“呼——!”
空气被他刚猛无俦的拳劲生生压爆,发出一声沉闷的爆鸣。
“学士”的瞳孔急剧收缩,他感受到了那股无可匹敌的拳风,他想躲,可身体却像灌了铅一样沉重,内力在经脉中滞涩,完全跟不上思维的速度。
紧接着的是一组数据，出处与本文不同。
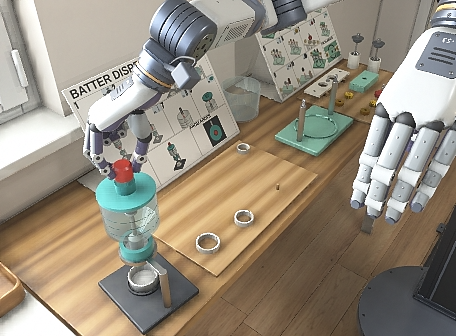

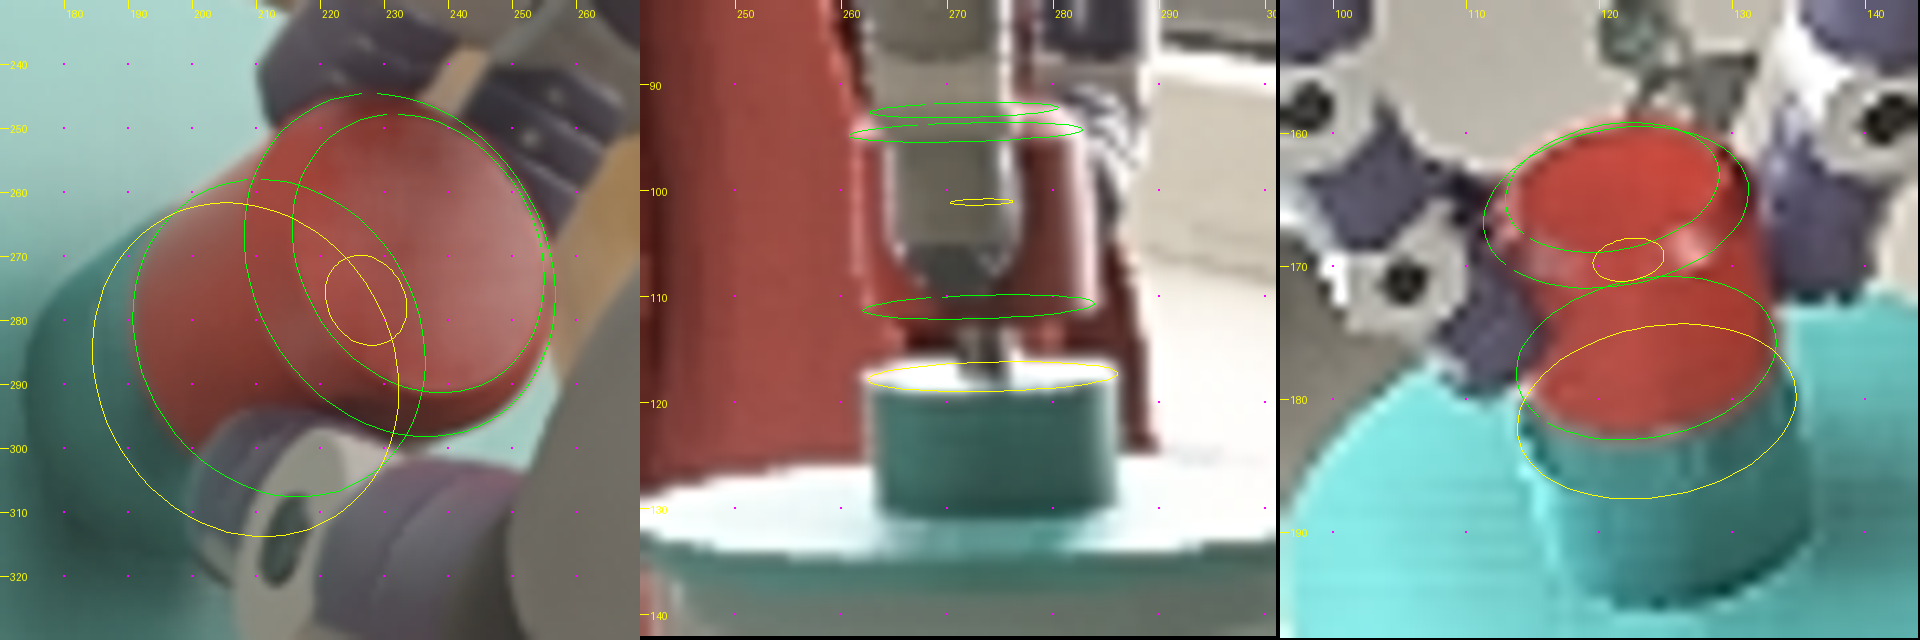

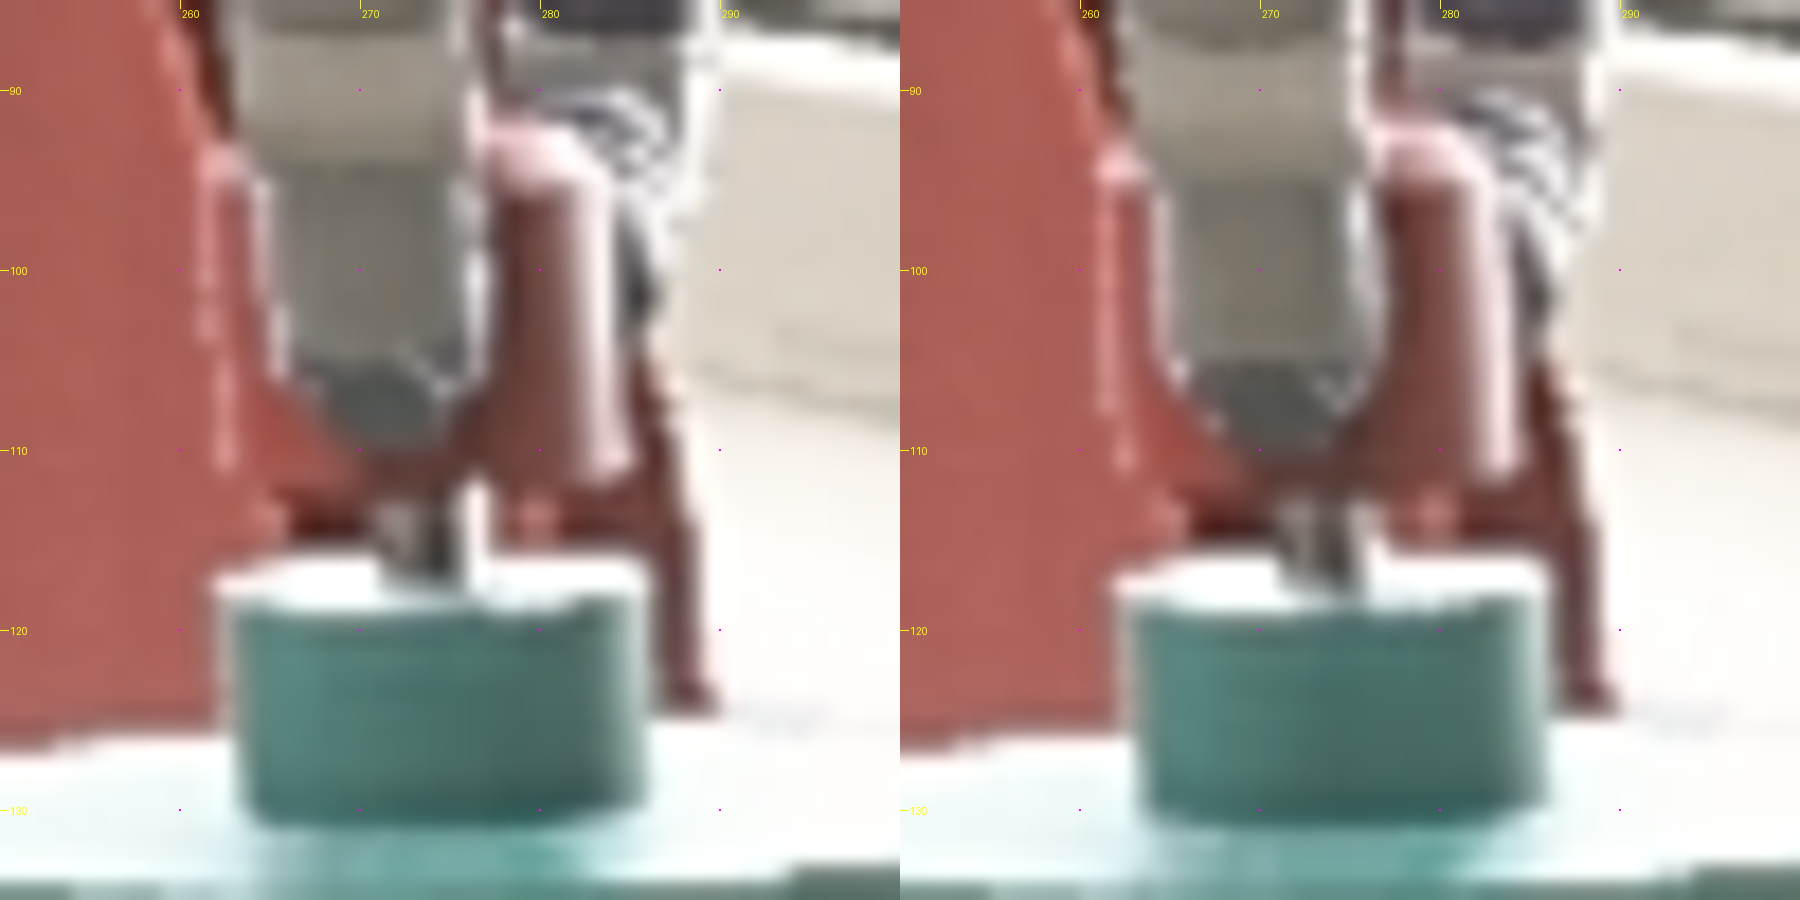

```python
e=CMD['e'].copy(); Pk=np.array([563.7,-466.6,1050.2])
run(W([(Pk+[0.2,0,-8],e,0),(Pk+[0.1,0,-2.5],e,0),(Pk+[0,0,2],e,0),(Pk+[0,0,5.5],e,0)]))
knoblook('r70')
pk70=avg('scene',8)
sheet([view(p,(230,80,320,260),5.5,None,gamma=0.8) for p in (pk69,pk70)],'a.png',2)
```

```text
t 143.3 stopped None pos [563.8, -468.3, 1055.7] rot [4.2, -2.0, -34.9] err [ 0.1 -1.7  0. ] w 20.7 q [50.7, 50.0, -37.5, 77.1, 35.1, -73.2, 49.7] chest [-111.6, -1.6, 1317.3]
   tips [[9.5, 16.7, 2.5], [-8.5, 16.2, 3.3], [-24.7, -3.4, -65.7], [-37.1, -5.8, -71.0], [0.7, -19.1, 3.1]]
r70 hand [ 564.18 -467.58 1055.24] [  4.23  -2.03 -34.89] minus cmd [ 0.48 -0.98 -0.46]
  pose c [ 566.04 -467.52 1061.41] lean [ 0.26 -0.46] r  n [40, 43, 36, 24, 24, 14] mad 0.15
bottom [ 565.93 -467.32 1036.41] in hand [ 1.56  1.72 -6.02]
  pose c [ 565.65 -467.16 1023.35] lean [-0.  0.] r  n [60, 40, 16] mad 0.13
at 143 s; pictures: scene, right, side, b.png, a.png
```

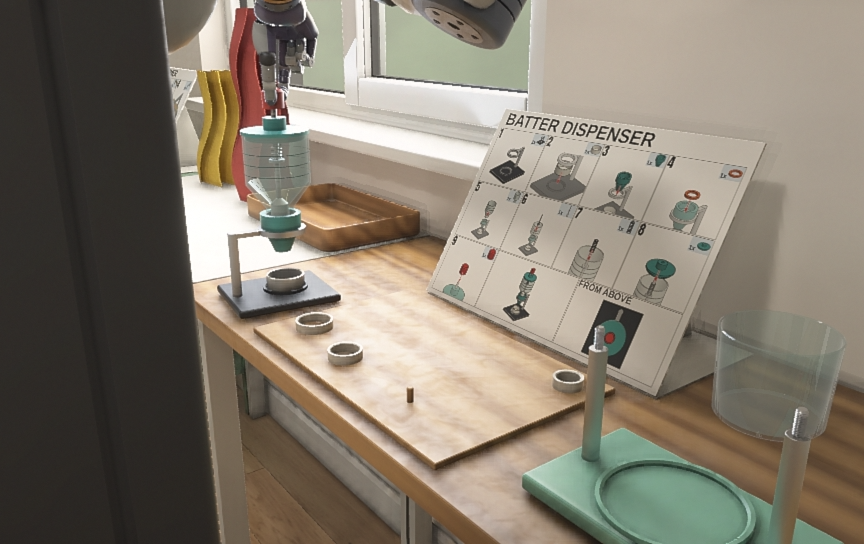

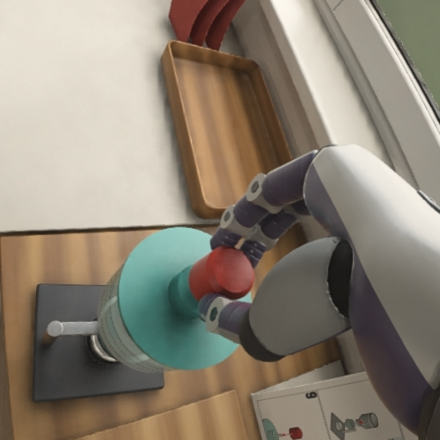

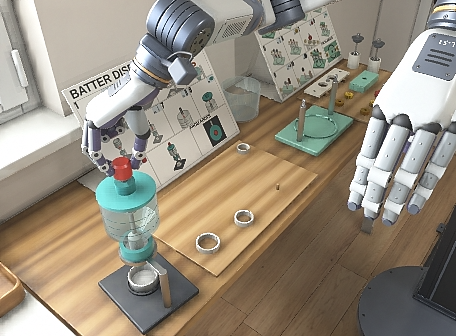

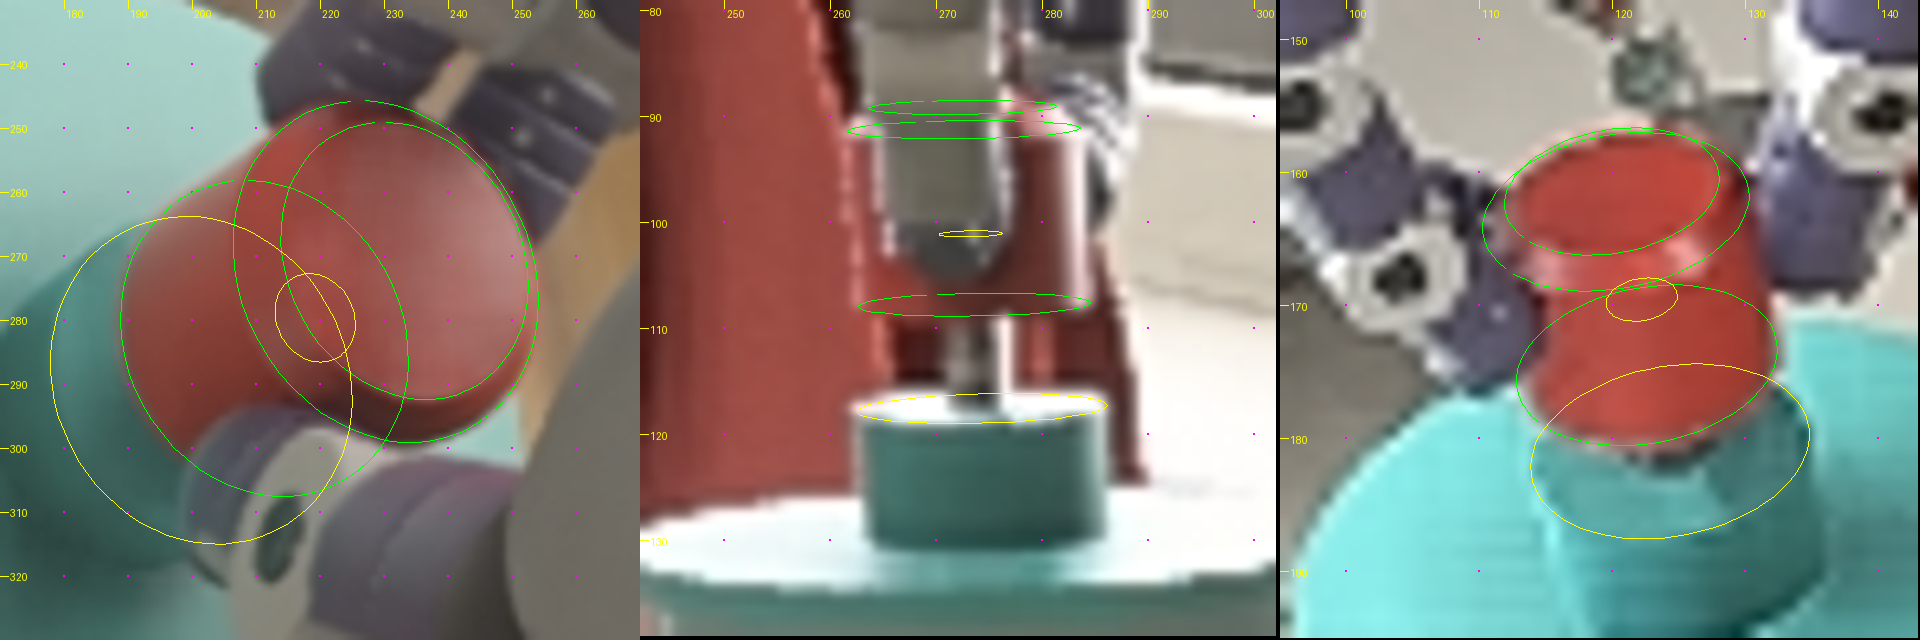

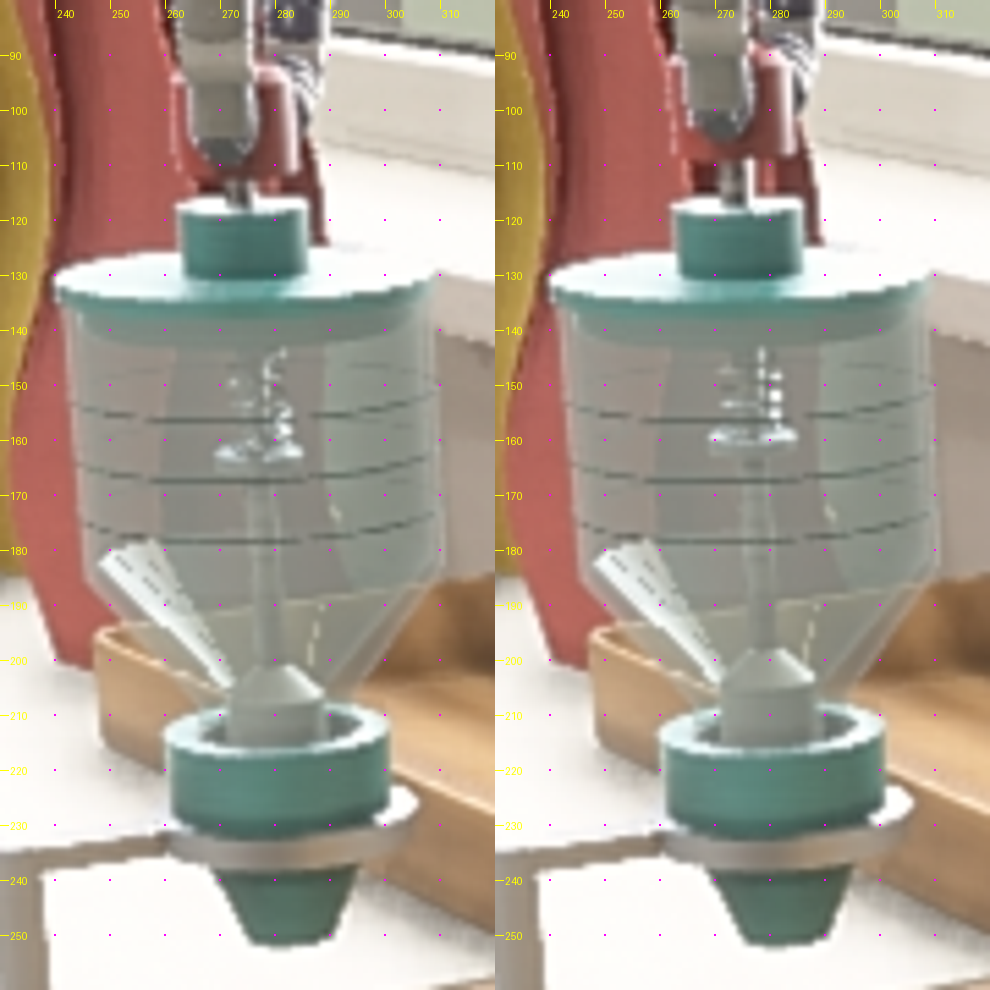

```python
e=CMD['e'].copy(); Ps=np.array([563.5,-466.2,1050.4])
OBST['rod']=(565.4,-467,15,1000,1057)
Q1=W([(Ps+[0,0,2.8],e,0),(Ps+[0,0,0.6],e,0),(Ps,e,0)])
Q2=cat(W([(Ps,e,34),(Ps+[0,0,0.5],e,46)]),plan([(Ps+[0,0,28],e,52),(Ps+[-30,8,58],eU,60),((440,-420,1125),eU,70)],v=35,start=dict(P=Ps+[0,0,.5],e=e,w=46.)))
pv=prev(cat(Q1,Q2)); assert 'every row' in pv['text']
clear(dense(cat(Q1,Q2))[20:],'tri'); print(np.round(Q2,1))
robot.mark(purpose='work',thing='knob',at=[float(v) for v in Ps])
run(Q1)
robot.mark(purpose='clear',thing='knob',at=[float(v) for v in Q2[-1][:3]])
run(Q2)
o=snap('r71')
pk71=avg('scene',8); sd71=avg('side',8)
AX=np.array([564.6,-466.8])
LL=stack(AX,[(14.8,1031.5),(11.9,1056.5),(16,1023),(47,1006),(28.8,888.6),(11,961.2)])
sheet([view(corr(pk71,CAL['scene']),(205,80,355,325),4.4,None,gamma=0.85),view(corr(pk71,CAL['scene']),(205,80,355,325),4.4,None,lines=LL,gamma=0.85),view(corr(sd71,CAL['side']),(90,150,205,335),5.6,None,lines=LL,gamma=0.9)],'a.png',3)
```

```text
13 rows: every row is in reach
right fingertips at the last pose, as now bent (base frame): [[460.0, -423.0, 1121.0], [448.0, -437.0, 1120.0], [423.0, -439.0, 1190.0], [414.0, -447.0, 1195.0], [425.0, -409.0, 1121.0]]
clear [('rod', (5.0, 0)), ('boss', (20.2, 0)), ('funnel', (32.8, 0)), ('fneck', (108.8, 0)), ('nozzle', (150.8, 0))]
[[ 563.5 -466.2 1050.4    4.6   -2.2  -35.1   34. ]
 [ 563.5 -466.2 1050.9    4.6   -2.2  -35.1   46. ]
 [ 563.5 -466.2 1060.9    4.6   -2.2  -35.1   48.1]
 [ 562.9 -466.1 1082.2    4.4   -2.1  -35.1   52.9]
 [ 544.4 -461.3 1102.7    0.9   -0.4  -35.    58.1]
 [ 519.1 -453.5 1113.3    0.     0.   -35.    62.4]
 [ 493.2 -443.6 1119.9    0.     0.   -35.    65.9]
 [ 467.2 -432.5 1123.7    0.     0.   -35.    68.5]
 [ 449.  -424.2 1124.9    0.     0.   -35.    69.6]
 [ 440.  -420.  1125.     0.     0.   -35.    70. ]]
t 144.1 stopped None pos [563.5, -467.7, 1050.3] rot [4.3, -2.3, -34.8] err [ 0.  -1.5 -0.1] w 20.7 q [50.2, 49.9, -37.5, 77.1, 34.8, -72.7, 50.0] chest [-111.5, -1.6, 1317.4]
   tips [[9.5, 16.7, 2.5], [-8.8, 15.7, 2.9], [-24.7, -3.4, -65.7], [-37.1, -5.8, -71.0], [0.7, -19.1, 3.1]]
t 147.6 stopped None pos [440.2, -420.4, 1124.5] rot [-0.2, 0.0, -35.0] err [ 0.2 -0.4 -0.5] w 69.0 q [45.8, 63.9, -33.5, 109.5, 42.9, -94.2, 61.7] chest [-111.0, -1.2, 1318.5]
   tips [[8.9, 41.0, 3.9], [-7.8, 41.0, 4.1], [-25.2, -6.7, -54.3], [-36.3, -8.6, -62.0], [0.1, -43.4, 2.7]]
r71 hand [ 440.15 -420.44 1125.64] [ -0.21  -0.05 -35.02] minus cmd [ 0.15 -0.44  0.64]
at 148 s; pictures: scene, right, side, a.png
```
他只能眼睁睁看着那只砂锅大的拳头,在他视野中不断放大。
“噗!”
一声闷响,像是铁锤砸进了烂西瓜。
王铁的拳头,裹挟着千钧之力,毫无阻碍地洞穿了“学士”的心脉。霸道的拳劲在他体内爆发,瞬间震碎了他的五脏六腑。
“学士”的身体突然间猛地抽搐了一下,眼中的神采开始快速消散。
旋即整个人像是没有骨头一样瘫软在地上。
接下来的就是打扫战场。
这些,不是王铁的活。
王铁轻轻走上前,将“学士”腰间的幽神殿令牌给拽了下来。
随后又从他怀中掏出一个羊皮卷。
这两个东西是江寒点名要的,他必须得带回去。
独立营的人效率很快,一炷香的时间,就已经将现场打扫完毕,王铁站起身,对着众人打了个手势。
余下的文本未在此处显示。